Sunday, May 13, 2007

Let’s Define “A Depression”

It’s a drop in economic productivity for a length of time. Speculation comes to a standstill, and bubbles cannot exist. There is a tremendous contraction in the wealth of the whole country. The great money making machines (plural) will collapse.

People are beginning to see the housing bubble. The machine that is cranking out new houses, is still making a profit. Building contractors can easily undercut home sellers, no reason to stop yet. Sticky housing prices are a plus (to the builder).

The stock market has Google at $500 and no dividend. It will probably still go higher. I still laugh about the AOL Time-Warner take over. It was like John Paul Jones with the Bon Homme Richard against the H.M.S. Serapis all over again. Then there are hedge funds who hypothecate the whole mess. They seem to be making big returns. When money enters the market faster than the creation of new issues, then prices rise—-forever???

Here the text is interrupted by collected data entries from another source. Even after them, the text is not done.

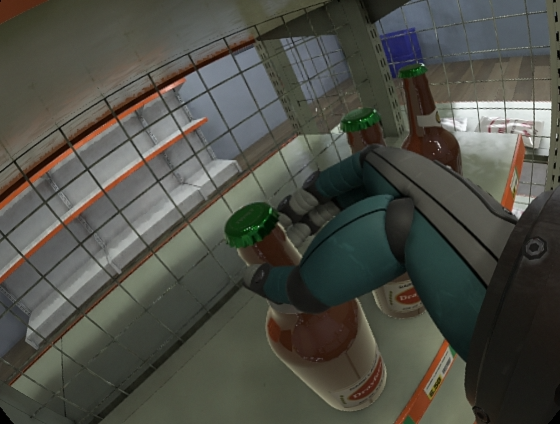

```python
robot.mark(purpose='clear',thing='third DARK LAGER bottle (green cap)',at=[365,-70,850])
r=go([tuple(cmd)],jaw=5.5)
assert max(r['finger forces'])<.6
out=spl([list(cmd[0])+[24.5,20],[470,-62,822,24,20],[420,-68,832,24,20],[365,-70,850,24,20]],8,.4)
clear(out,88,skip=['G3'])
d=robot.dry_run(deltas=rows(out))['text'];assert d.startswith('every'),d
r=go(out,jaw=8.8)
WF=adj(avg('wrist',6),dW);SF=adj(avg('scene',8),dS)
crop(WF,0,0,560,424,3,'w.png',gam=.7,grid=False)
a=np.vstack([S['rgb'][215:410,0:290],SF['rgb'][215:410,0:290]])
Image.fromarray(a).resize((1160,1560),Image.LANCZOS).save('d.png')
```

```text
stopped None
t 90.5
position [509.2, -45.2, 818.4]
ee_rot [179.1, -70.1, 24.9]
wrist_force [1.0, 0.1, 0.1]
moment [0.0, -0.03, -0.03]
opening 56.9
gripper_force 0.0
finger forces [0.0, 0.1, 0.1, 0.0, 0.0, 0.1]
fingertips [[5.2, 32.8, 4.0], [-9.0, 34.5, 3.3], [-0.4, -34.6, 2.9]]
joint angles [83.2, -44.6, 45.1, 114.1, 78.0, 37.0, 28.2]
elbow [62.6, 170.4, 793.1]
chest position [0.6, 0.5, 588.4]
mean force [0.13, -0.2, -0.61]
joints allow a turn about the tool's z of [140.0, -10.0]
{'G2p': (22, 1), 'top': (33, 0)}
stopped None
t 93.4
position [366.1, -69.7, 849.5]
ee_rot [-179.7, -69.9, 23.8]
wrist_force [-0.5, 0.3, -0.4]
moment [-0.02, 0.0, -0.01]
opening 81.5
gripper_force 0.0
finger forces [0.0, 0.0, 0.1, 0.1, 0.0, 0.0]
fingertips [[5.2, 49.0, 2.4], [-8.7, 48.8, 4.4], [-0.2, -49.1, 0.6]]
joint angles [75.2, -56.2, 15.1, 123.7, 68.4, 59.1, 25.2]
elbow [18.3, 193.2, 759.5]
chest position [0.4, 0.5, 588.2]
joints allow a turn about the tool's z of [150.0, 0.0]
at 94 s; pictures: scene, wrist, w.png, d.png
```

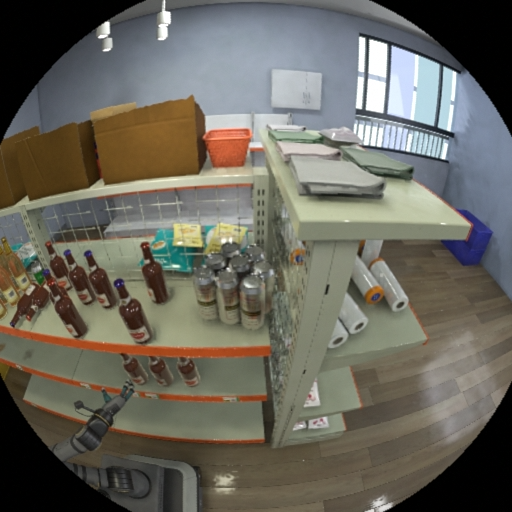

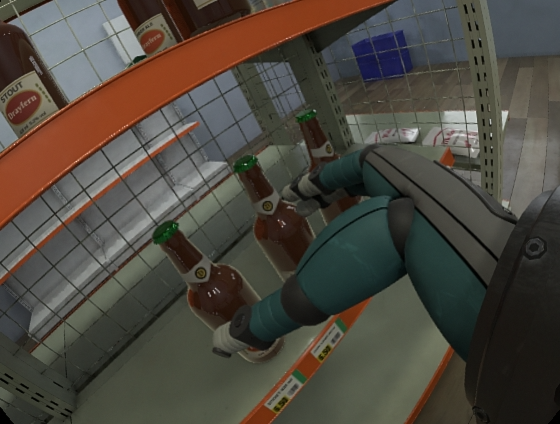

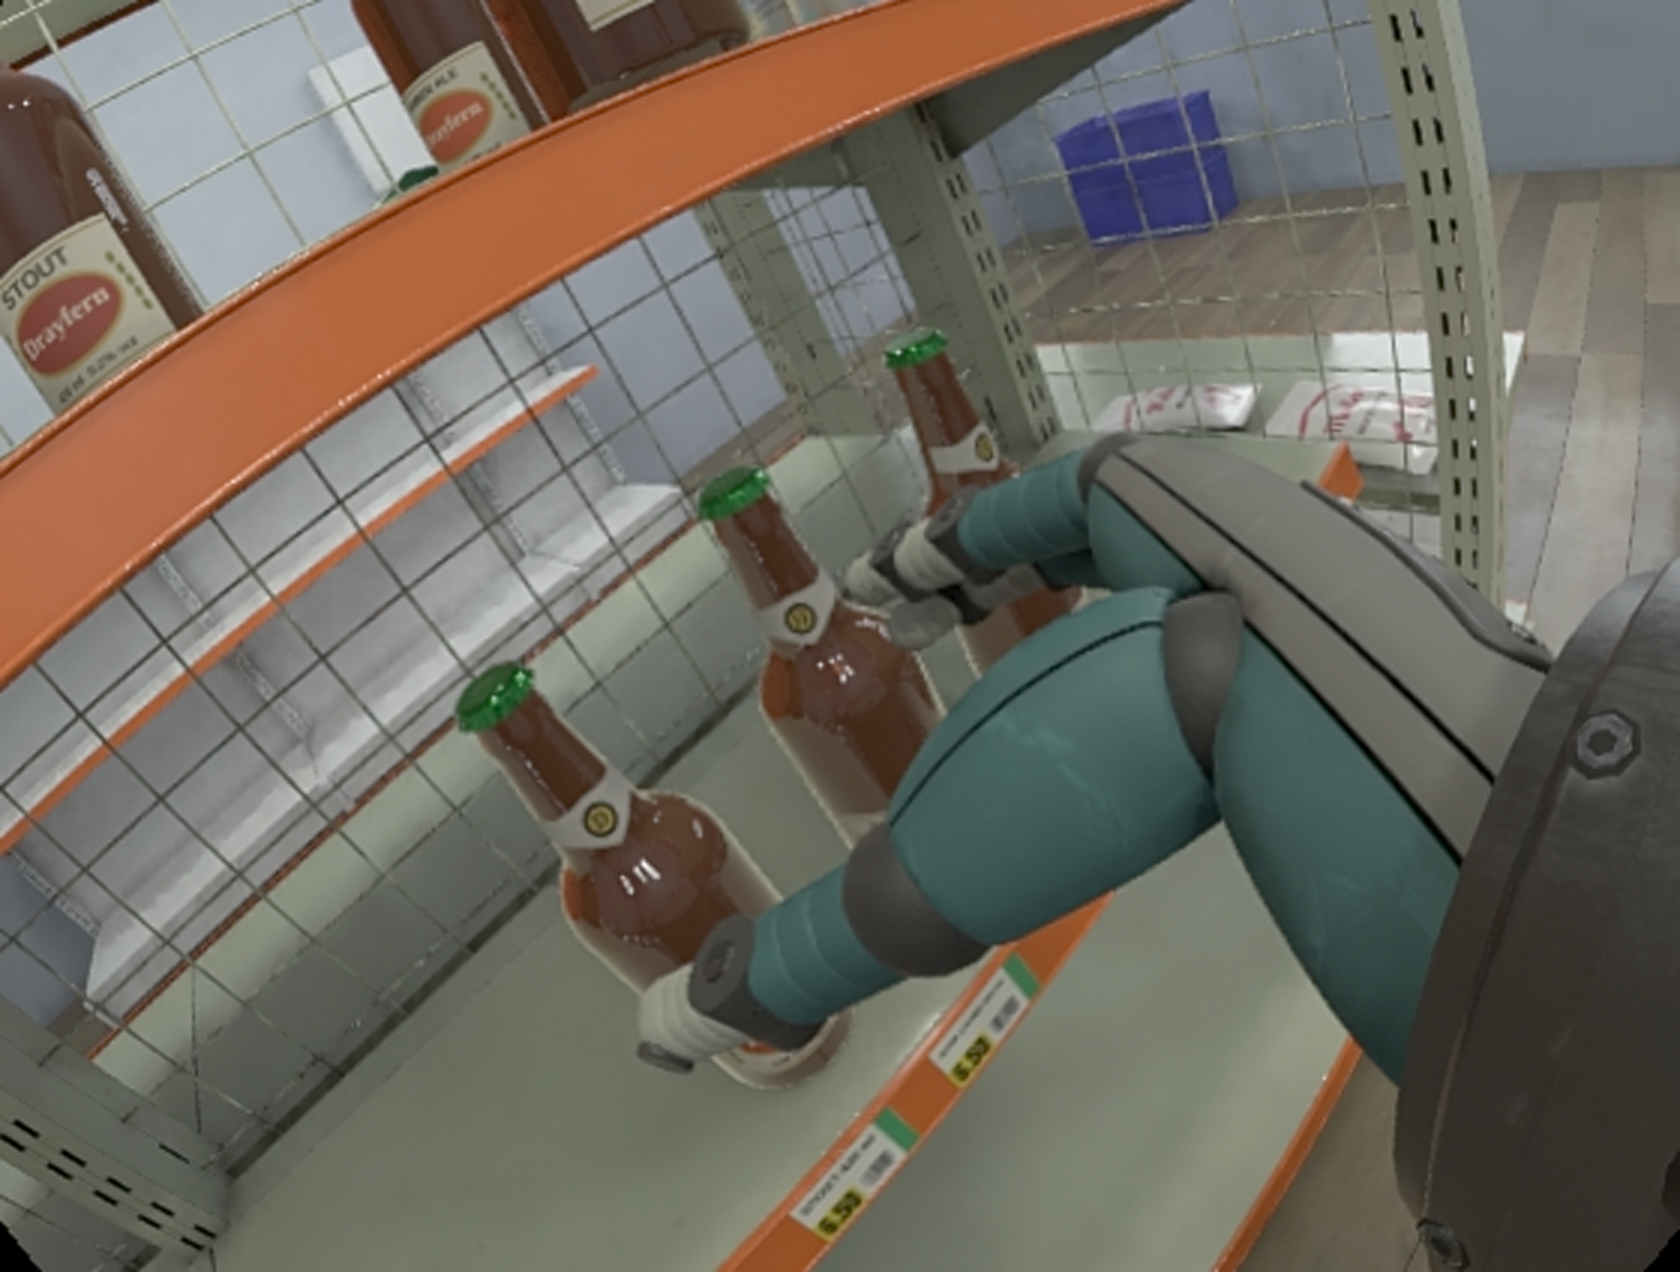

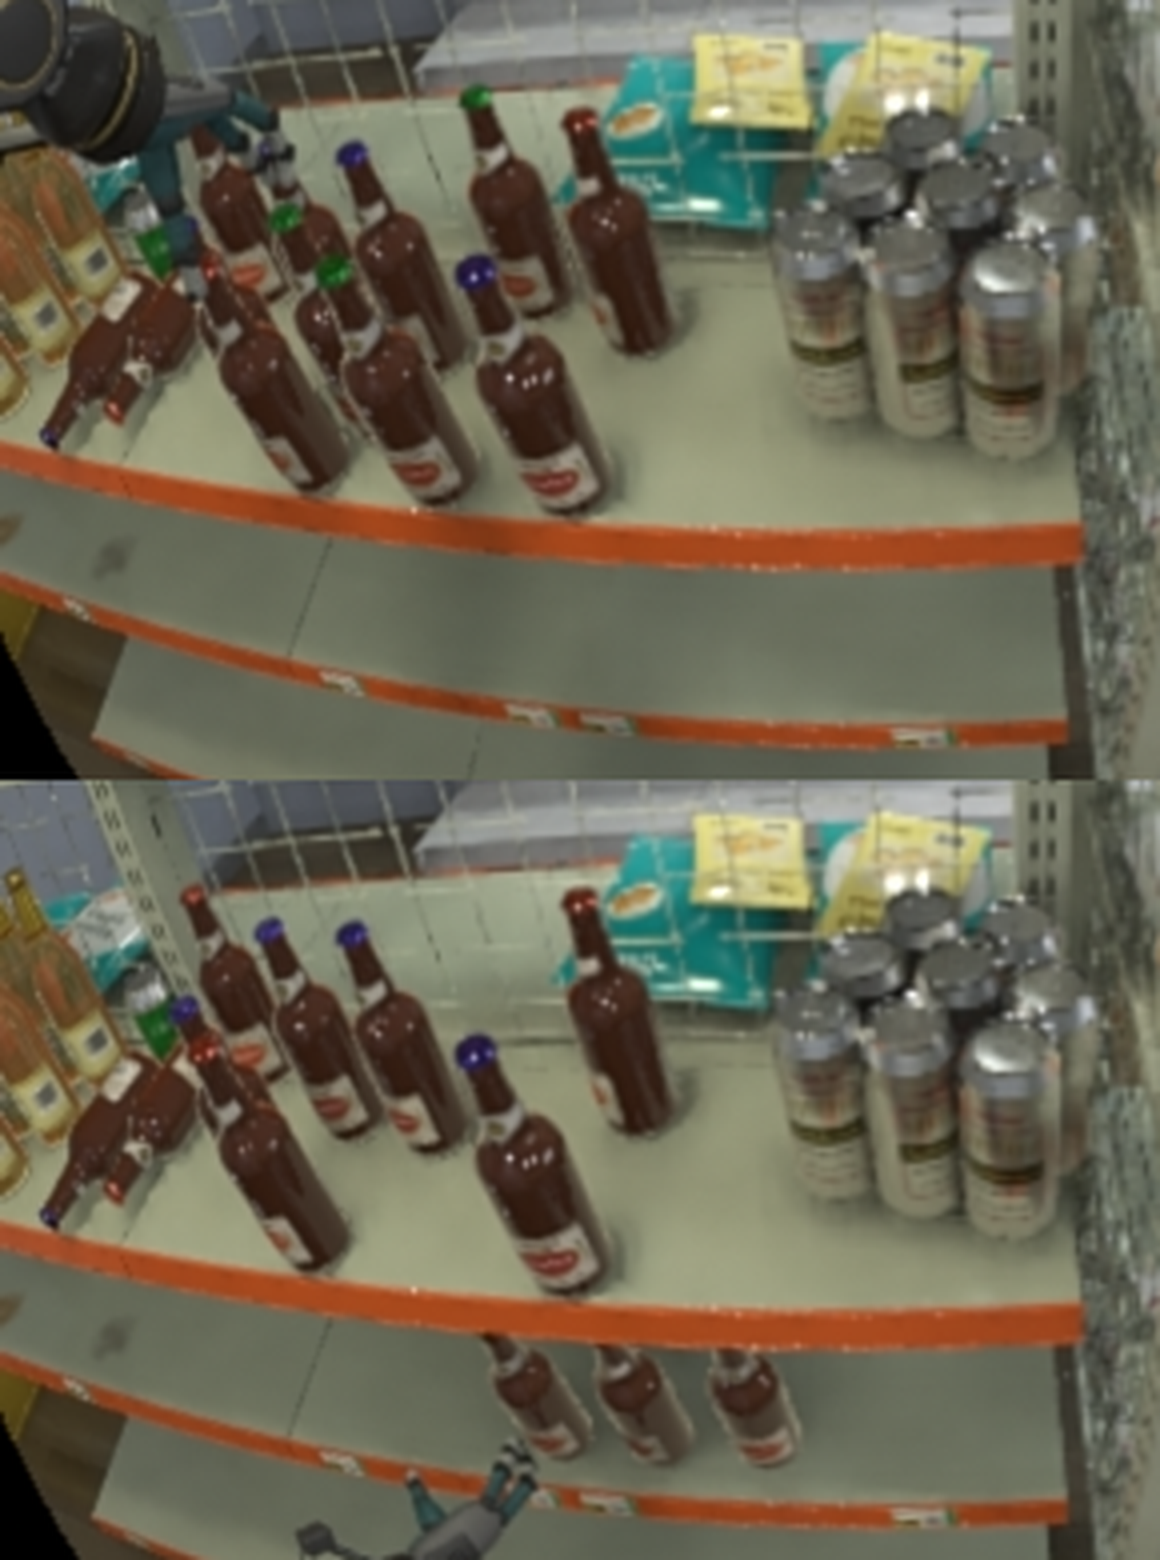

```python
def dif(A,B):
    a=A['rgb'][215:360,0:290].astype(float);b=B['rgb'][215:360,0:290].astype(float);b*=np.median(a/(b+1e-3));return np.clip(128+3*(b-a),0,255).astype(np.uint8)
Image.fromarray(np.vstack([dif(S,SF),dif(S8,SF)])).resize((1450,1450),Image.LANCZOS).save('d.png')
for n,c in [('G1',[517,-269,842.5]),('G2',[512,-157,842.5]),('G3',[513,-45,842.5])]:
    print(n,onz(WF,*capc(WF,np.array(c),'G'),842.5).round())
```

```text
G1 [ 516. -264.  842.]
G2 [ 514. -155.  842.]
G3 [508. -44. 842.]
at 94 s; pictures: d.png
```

The IRA’s and Mutual funds are increasing in value because of the increase in share price. What you are looking at is not a return on equity, but an increase in the prices of the equity. For example if Google rises to $600 you have a market perception of its new worth. But if IBM doubles its dividend, this is a real return on an investment. A money manager would probably invest in Google over IBM, because the apparent gains from that investment strategy would bring more investors to his fold. (I could be shot for this oversimplification)

If you look at Detroit, houses are so cheap, that you can't build a new one at those prices. The builders are leaving. The stock market could go to the same extreme. In a crash, Investors would demand a dividend of $4 to warrant a price of $100. Otherwise why not put it in the bank. What we would be looking at, is a return to more realistic values for assets. Some comedian during the Great Depression quipped, "I'm not interested in the return on my money, but rather, the return of my money."

The collapse will be a massive redistribution of wealth, hitting the rich, not the poor. All of this hypothecated wealth would disappear. The million dollar cats, dogs and tulips would be marked to market. Paper millionaires would go up in a puff of smoke.

Decreased consumption, would lead to layoffs. This would expose the credit card bubble and threaten the banking industry, or who ever holds all of this credit debt. Liquidation would then be the final game.

If that isn’t enough, Congress will rise up and try to save us. That's the scary part! It's kind of like getting on an airplane and having an election, to see who's going to be the pilot.


Anonymous said...

Yes! Let all the cardboard cutout wealthy who don't contribute anything to the "real" economy go up in a "puff of smoke". I can live with the shadowy,clever, Hapsburg type wealthy who have always been around since the beginning of time--what I can't stand is all the paper rich low- born sticking their bellies out like they're the next Rockefeller!

Anonymous said...

I'm not sure the stock market is a safe place for everyone to keep their moolah, especially for their reiterment nest egg. As a long term investment, retirement funds, pensions 401k's- everyone seems to agree that the maret is the end point for their hard-earned.

I ask myself "why am I skeptical?"

I can't figure out what makes the stock market such a worthy place?

Not much but pervasive CW influence maintains that this is the place?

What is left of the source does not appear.